What way is better and faster to create a critical section?
With a binary semaphore, between sem_wait and sem_post.
Or with atomic operations:
#include <sched.h>
void critical_code(){
static volatile bool lock = false;
//Enter critical section
while ( !__sync_bool_compare_and_swap (&lock, false, true ) ){
sched_yield();
}
//...
//Leave critical section
lock = false;
}
Regardless of what method you use, the worst performance problem with your code has nothing to do with what type of lock you use, but the fact that you're locking code rather than data.
With that said, there is no reason to roll your own spinlocks like that. Either use pthread_spin_lock if you want a spinlock, or else pthread_mutex_lock or sem_wait (with a binary semaphore) if you want a lock that can yield to other processes when contended. The code you have written is the worst of both worlds in how it uses sched_yield. The call to sched_yield will ensure that the lock waits at least a few milliseconds (and probably a whole scheduling timeslice) in the case where there's both lock contention and cpu load, and it will burn 100% cpu when there's contention but no cpu load (due to the lock-holder being blocked in IO, for instance). If you want to get any of the benefits of a spin lock, you need to be spinning without making any syscalls. If you want any of the benefits of yielding the cpu, you should be using a proper synchronization primitive which will use (on Linux) futex (or equivalent) operations to yield exactly until the lock is available - no shorter and no longer.
And if by chance all that went over your head, don't even think about writing your own locks..
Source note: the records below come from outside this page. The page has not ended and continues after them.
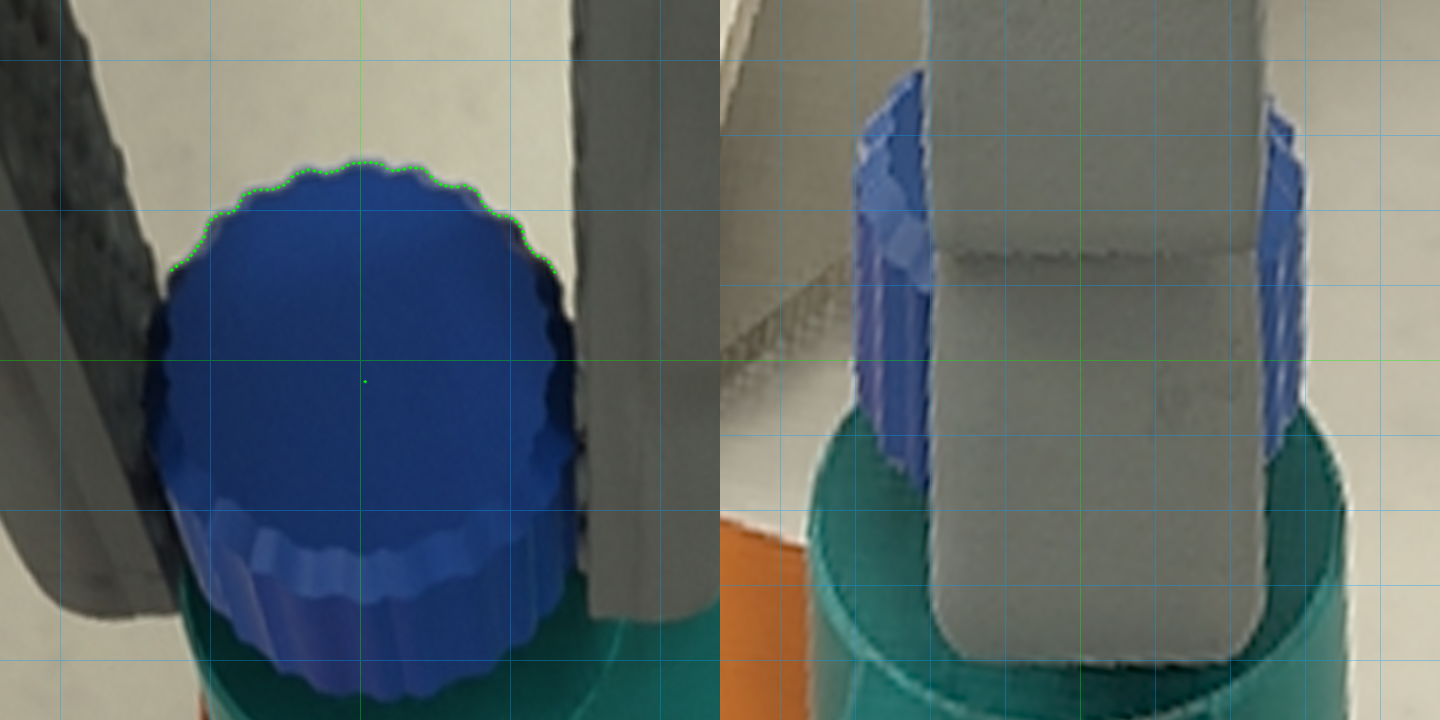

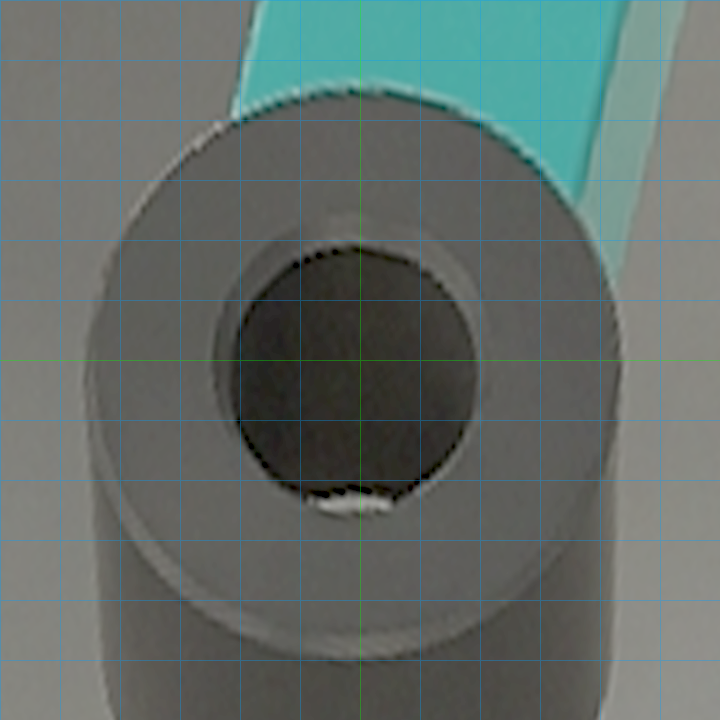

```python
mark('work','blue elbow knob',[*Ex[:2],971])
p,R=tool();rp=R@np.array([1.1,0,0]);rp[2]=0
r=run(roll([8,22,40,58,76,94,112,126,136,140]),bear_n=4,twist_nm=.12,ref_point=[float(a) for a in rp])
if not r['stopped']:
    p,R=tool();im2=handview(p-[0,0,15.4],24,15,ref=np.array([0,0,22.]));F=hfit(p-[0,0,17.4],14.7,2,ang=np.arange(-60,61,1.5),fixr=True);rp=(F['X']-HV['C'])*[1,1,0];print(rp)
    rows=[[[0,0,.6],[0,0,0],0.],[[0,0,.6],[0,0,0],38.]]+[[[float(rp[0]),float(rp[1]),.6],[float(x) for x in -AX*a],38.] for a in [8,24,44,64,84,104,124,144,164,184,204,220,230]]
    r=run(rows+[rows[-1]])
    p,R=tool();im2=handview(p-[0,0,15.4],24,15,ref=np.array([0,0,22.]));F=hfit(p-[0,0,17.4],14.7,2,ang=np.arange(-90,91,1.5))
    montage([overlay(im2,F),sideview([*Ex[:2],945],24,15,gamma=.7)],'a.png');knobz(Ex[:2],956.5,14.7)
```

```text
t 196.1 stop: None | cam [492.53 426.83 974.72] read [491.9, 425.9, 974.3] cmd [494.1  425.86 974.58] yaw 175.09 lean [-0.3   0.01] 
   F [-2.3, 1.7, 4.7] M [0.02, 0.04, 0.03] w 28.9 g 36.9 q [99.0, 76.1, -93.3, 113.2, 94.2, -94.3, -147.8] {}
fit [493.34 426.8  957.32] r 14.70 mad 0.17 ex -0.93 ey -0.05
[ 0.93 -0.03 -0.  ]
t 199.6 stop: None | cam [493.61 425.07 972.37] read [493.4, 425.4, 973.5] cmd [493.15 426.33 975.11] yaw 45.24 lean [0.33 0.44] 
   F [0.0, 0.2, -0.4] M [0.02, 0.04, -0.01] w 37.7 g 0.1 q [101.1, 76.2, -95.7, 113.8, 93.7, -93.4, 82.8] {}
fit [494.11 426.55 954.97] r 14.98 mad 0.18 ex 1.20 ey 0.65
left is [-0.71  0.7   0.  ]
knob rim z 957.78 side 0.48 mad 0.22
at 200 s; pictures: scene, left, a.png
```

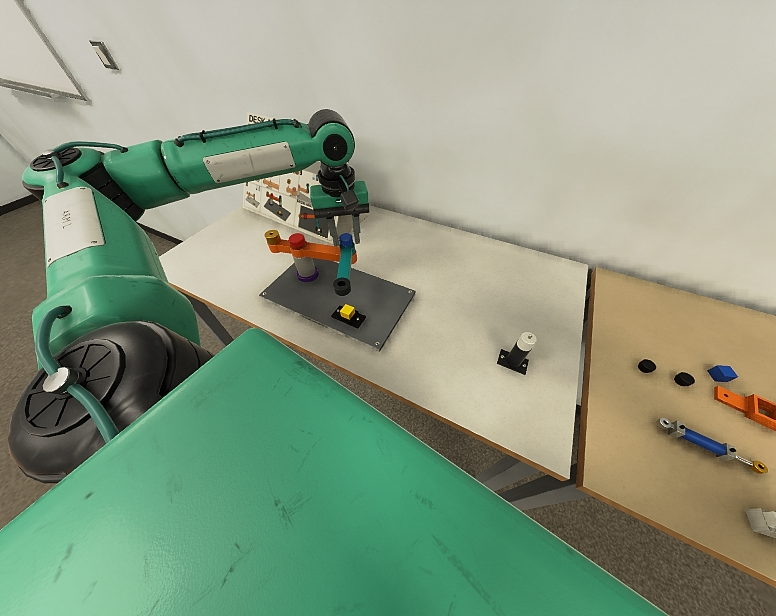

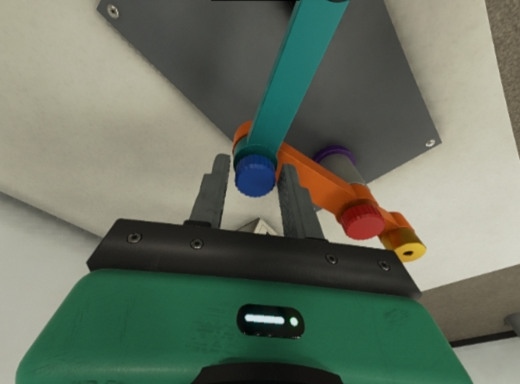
Spin-locks perform better if there is little contention for the lock and/or it is never held for a long period of time. Otherwise you are better off with a lock that blocks rather than spins. There are of course hybrid locks which will spin a few times, and if the lock cannot be acquired, then they will block.
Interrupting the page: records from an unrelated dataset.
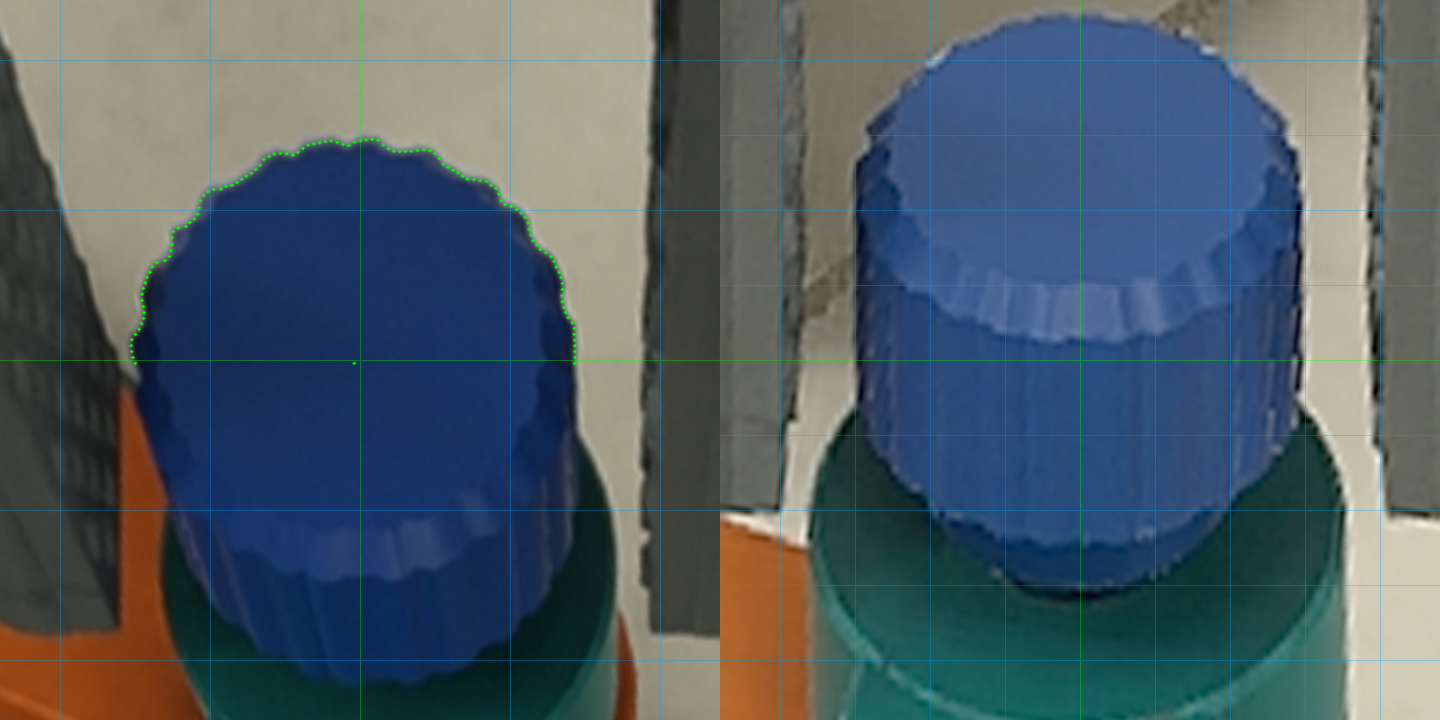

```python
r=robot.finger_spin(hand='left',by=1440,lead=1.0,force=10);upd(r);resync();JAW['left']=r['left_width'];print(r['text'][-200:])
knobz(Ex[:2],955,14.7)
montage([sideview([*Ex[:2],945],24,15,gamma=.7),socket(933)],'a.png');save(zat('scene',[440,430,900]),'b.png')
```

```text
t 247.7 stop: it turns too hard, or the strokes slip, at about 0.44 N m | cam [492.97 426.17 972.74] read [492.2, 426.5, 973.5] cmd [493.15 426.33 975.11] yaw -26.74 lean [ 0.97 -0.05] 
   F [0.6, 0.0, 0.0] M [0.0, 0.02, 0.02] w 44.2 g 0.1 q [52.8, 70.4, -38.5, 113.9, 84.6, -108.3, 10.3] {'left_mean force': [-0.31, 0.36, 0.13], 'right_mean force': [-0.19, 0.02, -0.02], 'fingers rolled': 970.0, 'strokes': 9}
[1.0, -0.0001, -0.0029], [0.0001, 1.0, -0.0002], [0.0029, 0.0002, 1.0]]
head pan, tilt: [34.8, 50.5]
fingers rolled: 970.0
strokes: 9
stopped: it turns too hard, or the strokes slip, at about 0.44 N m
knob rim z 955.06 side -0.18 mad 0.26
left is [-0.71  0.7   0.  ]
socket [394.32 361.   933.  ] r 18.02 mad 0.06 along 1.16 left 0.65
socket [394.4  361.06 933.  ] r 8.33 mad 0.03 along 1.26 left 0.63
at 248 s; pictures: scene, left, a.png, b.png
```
Which is better for you depends on your application. Only you can answer that question.
You didn't look deep enough in the gcc documentation. The correct builtins for such type of lock are __sync_lock_test_and_set and __sync_lock_release. These have exactly the guarantees that you need for such a thing. In terms of the new C11 standard this would be the type atomic_flag with operations atomic_flag_test_and_set and atomic_flag_clear.
As R. already indicates, putting sched_yield into the loop, is really a bad idea.
If the code inside the critical section is only some cycles, the probability that the execution of it falls across the boundary of a scheduling slice is small. The number of threads that will be blocked spinning actively will be at most the number of processors minus one. All this doesn't hold if you yield execution as soon as you don't obtain the lock immediately. If you have real contention on your lock and yield, you will have a multitude of context switches, which will bring your system almost to a hold.
As others have pointed out its not really about how fast the locking code is. This is because once a lock sequence is initiated using "xchg reg,mem" a lock signal is sent down through the caches and out to the devices on all buses. When the last device has acknowledged that it will hold and acknowledged this - which may take hundreds of if not a thousand clocks cycles the actual exchange is performed. If your slowest device is a classic PCI card it will have a bus speed of 33 MHz which is about one hundredth of the CPU's internal clock. And the PCI device (if active) will need several clock cycles (#33 MHz) to respond. During that time the CPU will be waiting for the acknowledge to come back.
Most spinlocks are probably used in device drivers where the routine won't be pre-empted by the OS but might be interrupted by a higher-level driver.
A critical section is really just a spin-lock but with interfacing to the OS because it may be pre-empted.